As 'Junk' Bonds Fall, Some Blame the Fed
By SERENA NG And MATT WIRZ
A steep decline in prices of bonds backed by subprime mortgages has spread through the riskiest segments of the credit markets, ending rallies in high-yield corporate bonds and commercial real-estate debt.
Weak economic data including falling home prices and disappointing jobs numbers have led investors to dump these securities, which had risen strongly since the financial crisis.
.The decline in high-yield, or "junk," corporate bonds accelerated after last week's employment figures, with prices falling nearly 1% on Thursday, the worst one-day loss in three months. Junk bonds offer high yields due to high default risks.
The market for subprime bonds started falling in early April, around the time the Federal Reserve Bank of New York launched an effort to sell pieces of a multibillion-dollar portfolio of subprime bonds it has been holding since late 2008.
Since April, prices of many subprime mortgage securities have declined between 15% and 20%, sparking concerns from traders and investors that the Fed's sales are pressuring a weakening market.
On Thursday, the New York Fed sold only half of a $3.8 billion batch of bonds it sought to auction off this week.
Some of the selloff can be attributed to a heavy supply of these bonds, both from the Fed and from companies taking advantage of better market conditions since the crisis. Companies issued a record $114 billion worth of junk bonds through June 2, a 27% increase of the same period last year, according to Standard & Poor's Leveraged Commentary & Data.
"The timing couldn't be worse for the market," said Marina Tukhin, head of asset-backed securities trading at Gleacher Descap in New York, referring to the effect of the Fed's auctions on the mortgage market, which she calls "oversaturated" with troubled assets.

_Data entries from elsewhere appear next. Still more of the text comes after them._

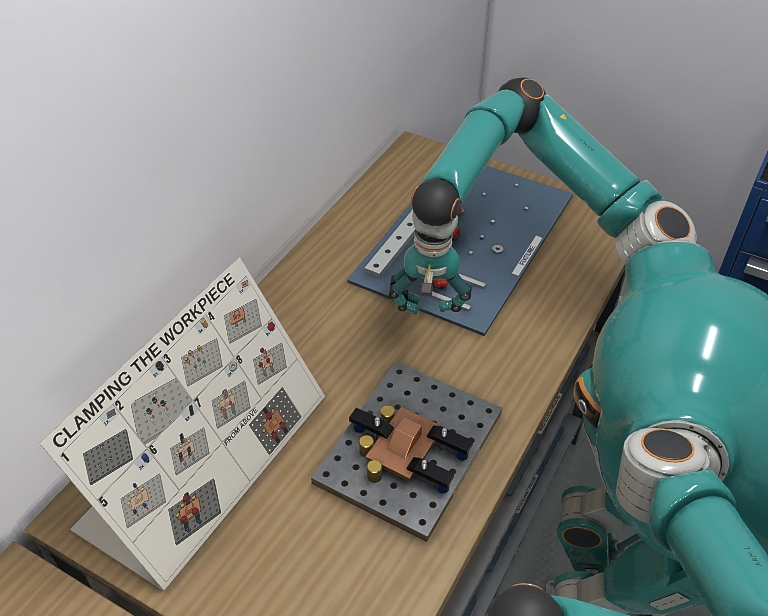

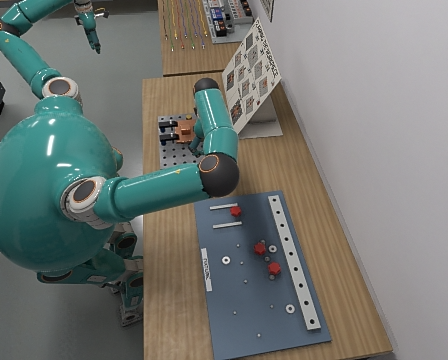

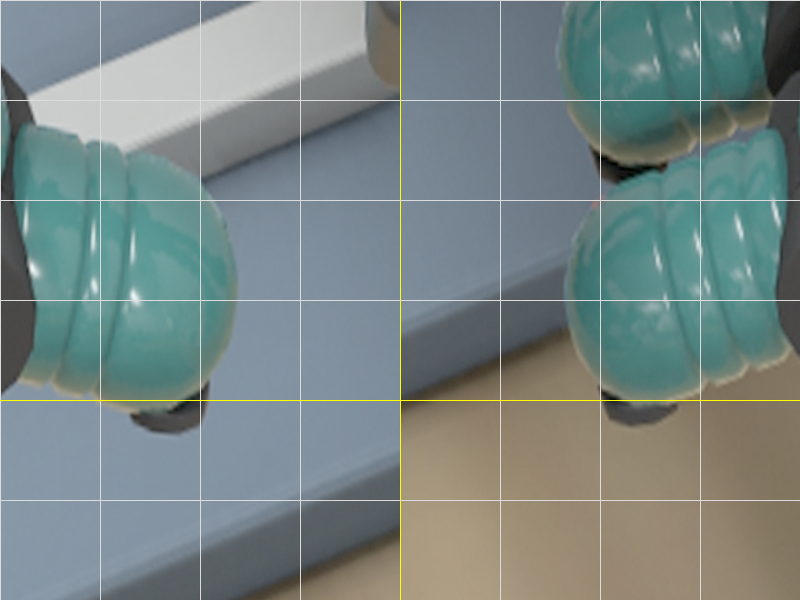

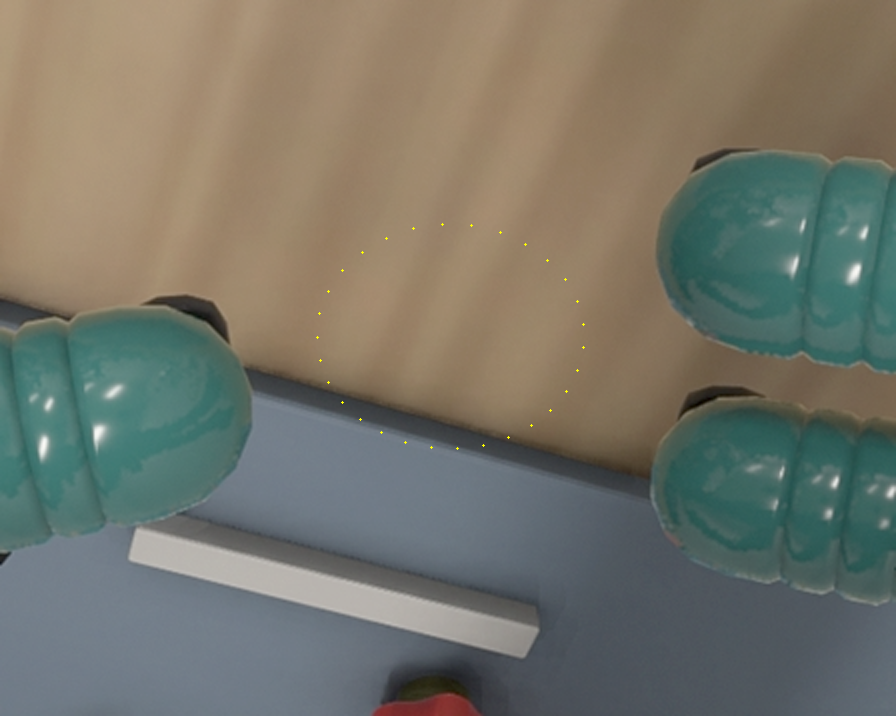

Investors have scaled back their appetites for risky investments in recent weeks amid renewed concerns about the European debt crisis and data indicating a U.S. housing recovery is still ways off.
The decline in subprime mortgage bonds accelerated in the last two weeks with prices of some bonds falling roughly nine to 10 cents on the dollar from their April highs. Soon after these bonds started falling, an index known as the CMBX, which tracks commercial mortgage debt, also headed down and has declined substantially.
The New York Fed has so far sold off roughly $10 billion of bonds it inherited from the bailout of American International Group Inc., about a third of a portfolio known as Maiden Lane II, at discounts to the bonds' face value. The regional Fed bank held weekly auctions for pieces of the portfolio in April, but recently decided to slow down the pace of sales after getting market feedback. Thursday's auction was the first in three weeks, and the next one will be after the July 4 holiday.
Wall Street traders groused that the Fed's sales have been a big reason for the latest downdraft in prices of risky U.S. debt. An index known as the ABX, a proxy for prices of subprime bonds, recently traded at about 47 cents on the dollar, a level last seen in March 2010, according to data from Markit. It is still well above its crisis low of about 29 cents on the dollar.
Analysts say the price declines have created a negative feedback loop in the credit markets, with weakness spilling over to derivatives on commercial mortgage backed securities and now junk bonds.
Traders said investors are buying credit protection in the derivatives market to hedge their investments, and this occurs more as prices continue to fall. As the cost of protection against defaults rises, so do yields on many bonds. Bond prices and yields move in opposite directions.
Other investors said the selloff in mortgage bonds prompted hedge funds that invest in risky debt to sell their junk-bond holdings but pick up relative bargains among subprime bonds.
When the Fed began the sales, it reasoned that the mortgage-debt market had stabilized and conditions were "right" for Maiden Lane II to begin "more extensive sales while taking appropriate care at all times to avoid market disruption." From the Fed's perspective, the sales have gone relatively well so far and the bank has been able to be a selective seller, accepting only bids that it likes. It has so far sold about 75% of the $13.4 billion in bonds it put for sale over the last two months.
In the junk-bond market, investors worried about the slowing economy have cooled their love affair with these securities.
Softening demand also tightened borrowing conditions for junk-rated companies. Forestar (USA) Real Estate Group Inc. pulled a $250 million deal today citing adverse conditions that prevented it from obtaining the terms it expected. Clear Channel Communications, a radio broadcaster with a relatively low credit rating of triple-C+ from Standard & Poor's, was forced to sell a $750 million bond offering at a significant discount to its existing debt in order to get the transaction done.
"Investors are repositioning to reduce risk across their books as GDP expectations are lowered," said Jim Keenan, head of leveraged finance in BlackRock Inc.'s portfolio management group. "Not only did we have weaker data than expected, but the next couple months will be a period of uncertainty drawn around policy, from what Europe is going to do about Greece to what the U.S. government is going to do about the budget deficit."
Despite the sell-off, the junk bond market has still outperformed other markets this year. Year-to-date, the total return of the JP Morgan Domestic High Yield Index is 5.7%, compared to 4.72% for the Dow Jones Industrial Average and 2.49% for the S&P 500.
—Al Yoon contributed to this article.